Crazy Science: Easing the Strain on the Energy Grid with Desiccant Packs

Scientists in Switzerland have kicked off a three-year project which uses a substance, similar to the silica gel desiccant packs often found in leather shoe boxes and electronics, to convert wasted heat from cloud data centers to cool air. The potential result, cloud data centers of the future might be able to cool themselves using their own waste heat.

The project is called THRIVE and it's goal is simple - to develop a heat pump powered by waste heat. If you have ever felt the hot air from an air conditioning unit or from the back of PC, this is waste heat. Waste heat can be very valuable and there is plenty of it coming from factories, power stations, data centers or other renewable sources such as solar power. It just needs to be harnessed and put to work efficiently.

A coated adsorber heat exchanger
tested at the Institute for Solar Technologies
at University of Applied Sciences Rapperswil.
Heat Pumps 101

Chances are you use a heat pump every day. They can be found in heating, ventilating, and air conditioning units to to convert environmental heat, the temperature of which lies between -5 and 15°C, into thermal heat for rooms or processes.

Traditional heat pumps draw warmth from the surroundings, such as from the earth or air, to vaporize a refrigerant in an evaporator. The vapor produced in the process rises into an electrically powered compressor, which condenses it and thus heats it up.

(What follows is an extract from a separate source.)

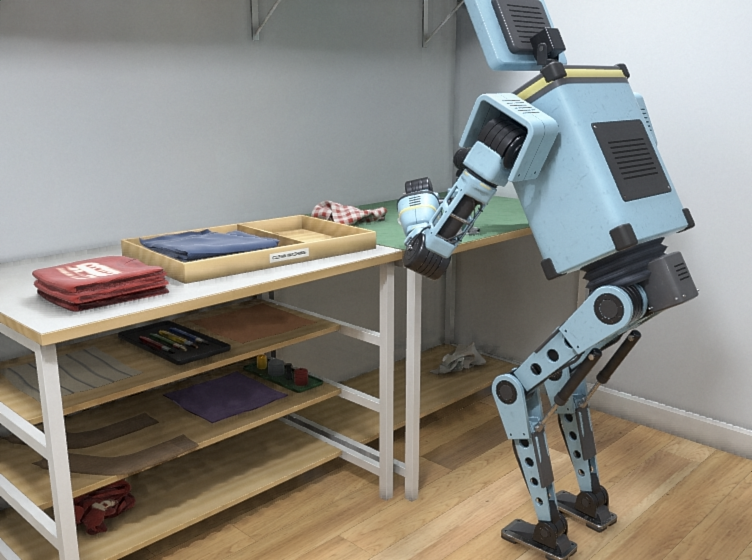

The vapor then turns back into liquid in an adjoining condenser and releases the heat into a heating cycle. This process can be used to produce both heat to air-condition rooms and cool air, like in a refrigerator.

Adsorption heat pump

A thermally powered adsorption heat pump works in a similar way – the major difference being that, in place of a compressor, it has an adsorption heat exchanger that uses heat at temperatures from 60°C as its driving energy instead of electricity.

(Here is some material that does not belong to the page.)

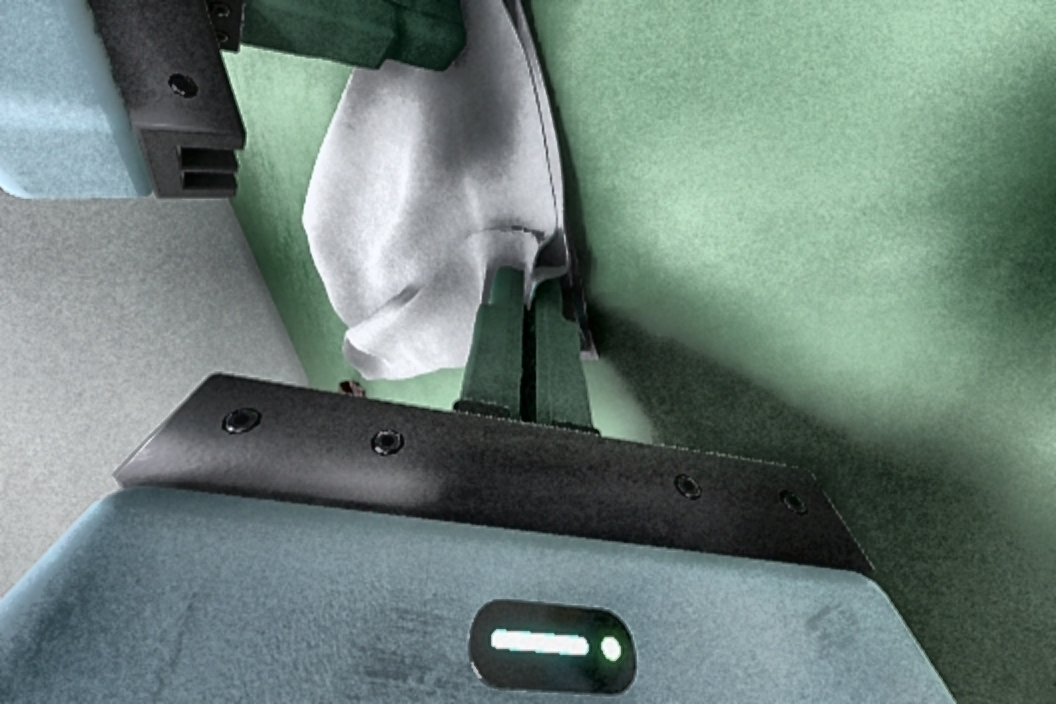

During the so-called adsorption process, the adsorption heat exchanger adsorbs considerable amounts of vapor from the evaporator and compresses it inside the heat exchanger, thereby releasing heat. The refrigerant adsorbed beforehand is forced (desorbed) back out of the adsorption heat exchanger by the supply of driving heat from an external source.

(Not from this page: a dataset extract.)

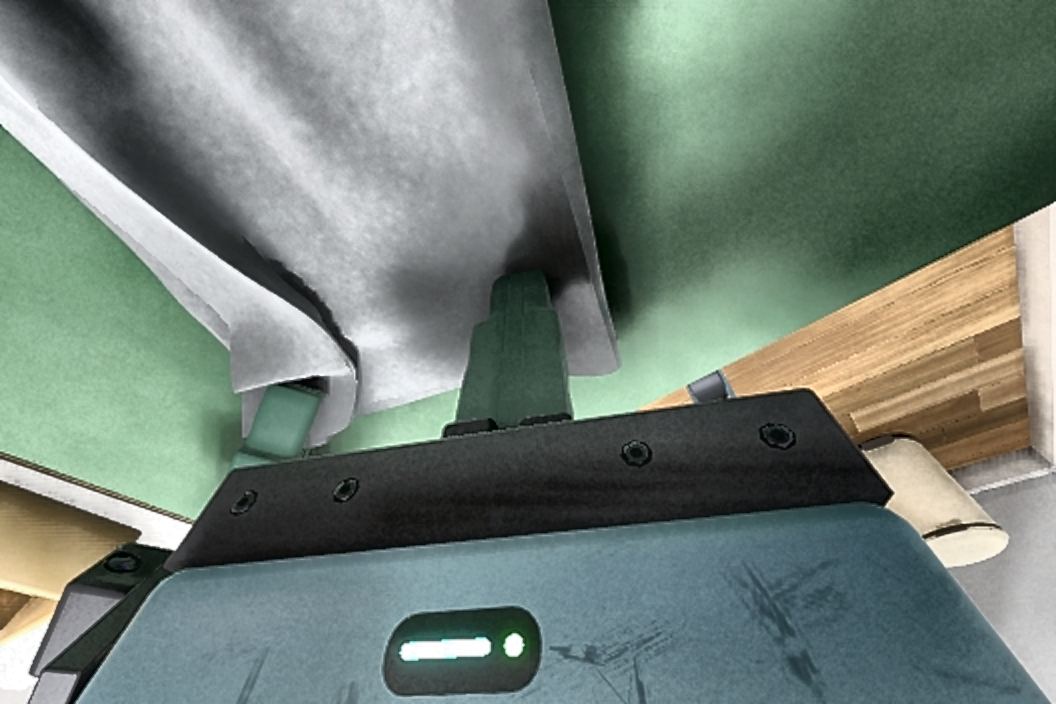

The hot vapor released as a result turns back into liquid in the condenser and the corresponding condensation heat is released into the heating cycle. The adsorption heat pump can also be use to heat and cool.

These processes are supported by the desiccant or silca gel which will be filled in between the fins of the adsorber heat exchanger.

However, as the cooling or heat production takes place intermittently, at least two adsorption heat exchangers working in parallel are needed for it to run uninterrupted. Due to their low energy consumption, adsorption heat pumps achieve a much higher cooling or heat output in relation to the wattage used than conventional heat pumps.

In addition, pure water can be used as a coolant instead of refrigerants, which can sometimes be harmful for the environment. Another advantage of the technology is the fact that renewable heat sources can be used, such as solar-thermal systems, which typically generate temperatures of up to 90°C.

“Through the extensive use of the adsorption heat pumps we are looking to develop in THRIVE, it could theoretically be possible to reduce the electricity demand for heating and cooling purposes by up to 65% and the consumption of fossil fuels for heat production by up to 18% by 2040.” This would correspond to savings of around 1.8 million tons of CO2," says Dr. Bruno Michel, one of the THRIVE project leaders at IBM Research - Zurich.

Using a data center to heat and cool buildings  

By using heat, the adsorption heat pump is the ideal solution for many interesting applications where conventional heat pumps don’t make any sense. It could, for instance, use the waste heat from future, actively cooled, concentrated photovoltaic plants or cloud data centers that are cooled with hot water to provide air-conditioning for offices or residential buildings.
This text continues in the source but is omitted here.